Overview.
Iron is essential for oxygen transport, energy production, and countless enzymatic reactions. An iron panel goes beyond simple hemoglobin to reveal your actual iron stores (ferritin), transport capacity (TIBC), and utilization (saturation). This is crucial for detecting iron deficiency before anemia develops, and for identifying iron overload conditions like hemochromatosis.

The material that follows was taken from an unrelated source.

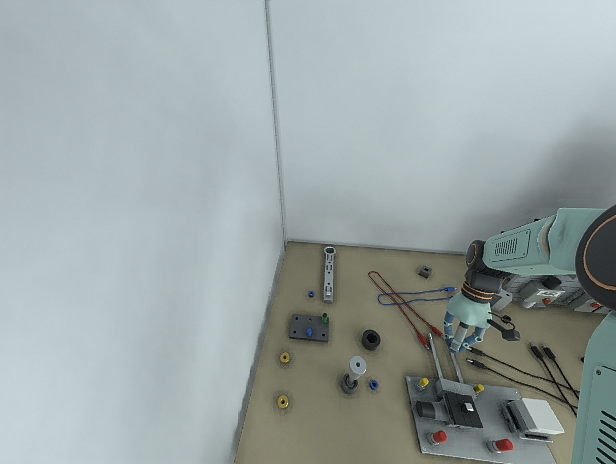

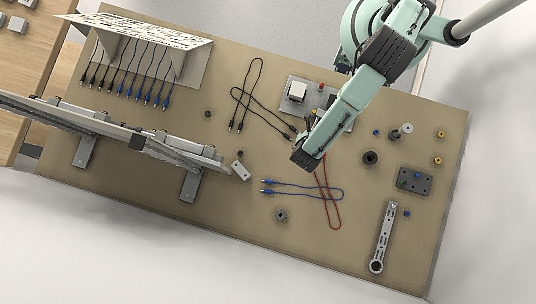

A complete iron panel measures serum iron (circulating iron), ferritin (iron storage), TIBC (total iron-binding capacity, or transport capacity), and iron saturation (percentage of binding sites filled). Together, these distinguish between iron deficiency, anemia of chronic disease, and iron overload.
What's included.
- Ferritin — normal: 20-200 (W) / 20-300 (M) ng/mL · Iron storage (the most sensitive marker)

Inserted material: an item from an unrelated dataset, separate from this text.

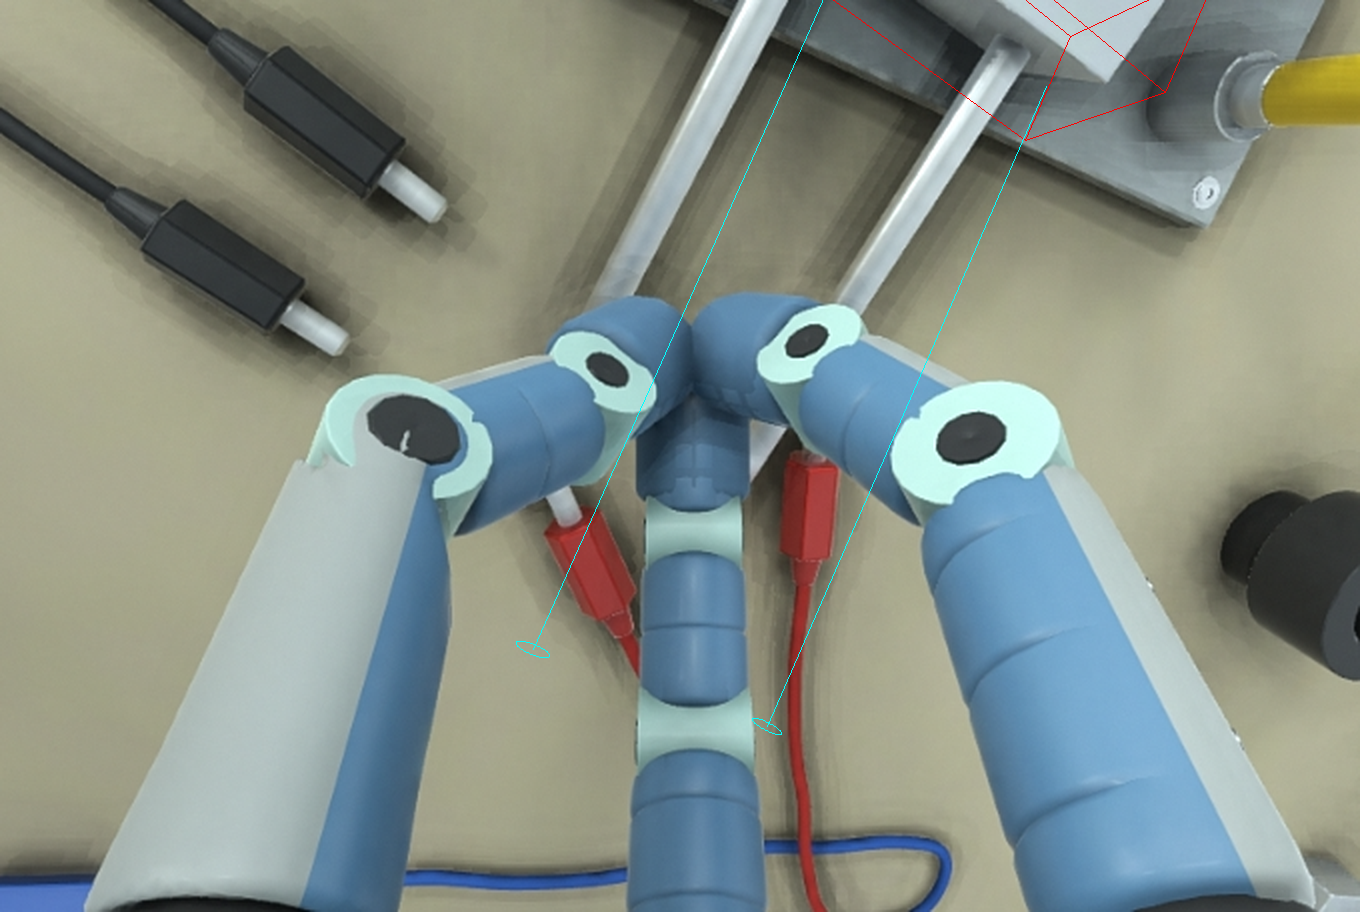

- Serum Iron — normal: 60-170 µg/dL · Circulating iron (varies throughout day)
- TIBC — normal: 250-370 µg/dL · Iron transport capacity (inversely related to iron stores)

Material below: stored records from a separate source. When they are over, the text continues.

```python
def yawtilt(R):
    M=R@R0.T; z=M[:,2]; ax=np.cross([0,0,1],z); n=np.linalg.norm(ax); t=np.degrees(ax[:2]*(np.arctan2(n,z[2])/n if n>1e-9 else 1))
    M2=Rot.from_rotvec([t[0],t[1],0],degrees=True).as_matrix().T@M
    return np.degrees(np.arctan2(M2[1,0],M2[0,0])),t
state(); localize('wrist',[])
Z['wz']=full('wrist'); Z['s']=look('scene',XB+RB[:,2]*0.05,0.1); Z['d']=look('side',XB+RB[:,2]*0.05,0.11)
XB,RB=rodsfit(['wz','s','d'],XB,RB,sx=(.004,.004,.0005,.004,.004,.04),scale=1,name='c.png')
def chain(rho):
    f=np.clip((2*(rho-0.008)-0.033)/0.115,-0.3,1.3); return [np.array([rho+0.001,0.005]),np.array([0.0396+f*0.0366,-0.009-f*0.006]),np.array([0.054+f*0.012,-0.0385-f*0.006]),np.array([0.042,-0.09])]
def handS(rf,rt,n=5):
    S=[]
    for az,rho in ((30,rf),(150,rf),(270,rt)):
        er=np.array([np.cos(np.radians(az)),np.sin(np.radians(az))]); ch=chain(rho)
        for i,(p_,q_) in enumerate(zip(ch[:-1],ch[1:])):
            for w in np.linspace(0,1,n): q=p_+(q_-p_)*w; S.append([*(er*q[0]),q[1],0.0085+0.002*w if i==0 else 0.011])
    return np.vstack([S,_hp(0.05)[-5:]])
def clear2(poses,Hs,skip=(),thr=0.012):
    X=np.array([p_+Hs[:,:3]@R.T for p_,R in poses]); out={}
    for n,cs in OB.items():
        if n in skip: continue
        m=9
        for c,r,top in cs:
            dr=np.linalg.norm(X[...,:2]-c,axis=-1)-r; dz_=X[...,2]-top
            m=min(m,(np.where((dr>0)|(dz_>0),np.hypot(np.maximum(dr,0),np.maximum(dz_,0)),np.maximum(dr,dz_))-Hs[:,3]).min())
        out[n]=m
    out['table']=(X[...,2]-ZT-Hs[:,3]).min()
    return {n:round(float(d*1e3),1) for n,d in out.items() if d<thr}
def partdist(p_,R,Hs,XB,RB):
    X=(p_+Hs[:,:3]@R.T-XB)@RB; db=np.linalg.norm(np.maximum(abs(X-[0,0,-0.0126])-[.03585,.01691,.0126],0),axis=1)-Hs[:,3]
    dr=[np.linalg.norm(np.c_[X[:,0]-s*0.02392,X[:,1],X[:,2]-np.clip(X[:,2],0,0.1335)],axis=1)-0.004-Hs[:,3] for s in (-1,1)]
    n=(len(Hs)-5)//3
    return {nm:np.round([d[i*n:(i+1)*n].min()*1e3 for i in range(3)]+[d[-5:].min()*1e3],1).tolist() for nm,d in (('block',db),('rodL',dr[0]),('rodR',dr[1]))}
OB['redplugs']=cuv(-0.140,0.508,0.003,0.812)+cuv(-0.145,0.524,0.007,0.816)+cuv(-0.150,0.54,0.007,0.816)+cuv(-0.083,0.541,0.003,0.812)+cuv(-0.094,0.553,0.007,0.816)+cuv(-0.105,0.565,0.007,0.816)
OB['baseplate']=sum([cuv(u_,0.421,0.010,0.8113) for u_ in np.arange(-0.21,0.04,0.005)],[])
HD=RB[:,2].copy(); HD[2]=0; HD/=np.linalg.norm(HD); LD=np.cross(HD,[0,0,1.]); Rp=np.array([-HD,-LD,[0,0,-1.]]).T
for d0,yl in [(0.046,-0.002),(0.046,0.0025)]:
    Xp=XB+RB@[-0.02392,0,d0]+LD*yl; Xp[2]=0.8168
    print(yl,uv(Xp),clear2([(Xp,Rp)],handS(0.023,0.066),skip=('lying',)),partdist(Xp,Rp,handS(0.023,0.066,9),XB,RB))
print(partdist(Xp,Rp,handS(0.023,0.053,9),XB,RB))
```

- Iron Saturation — normal: 20-50 % · Percentage of transferrin carrying iron
Preparation.
Fasting required — 12 hours.
When: Best drawn in the morning (iron levels are highest). Avoid testing during acute illness as inflammation affects ferritin. Results typically available within 24-48 hours.
- Fast for 12 hours for most accurate results
- Morning draw preferred (iron levels fluctuate daily)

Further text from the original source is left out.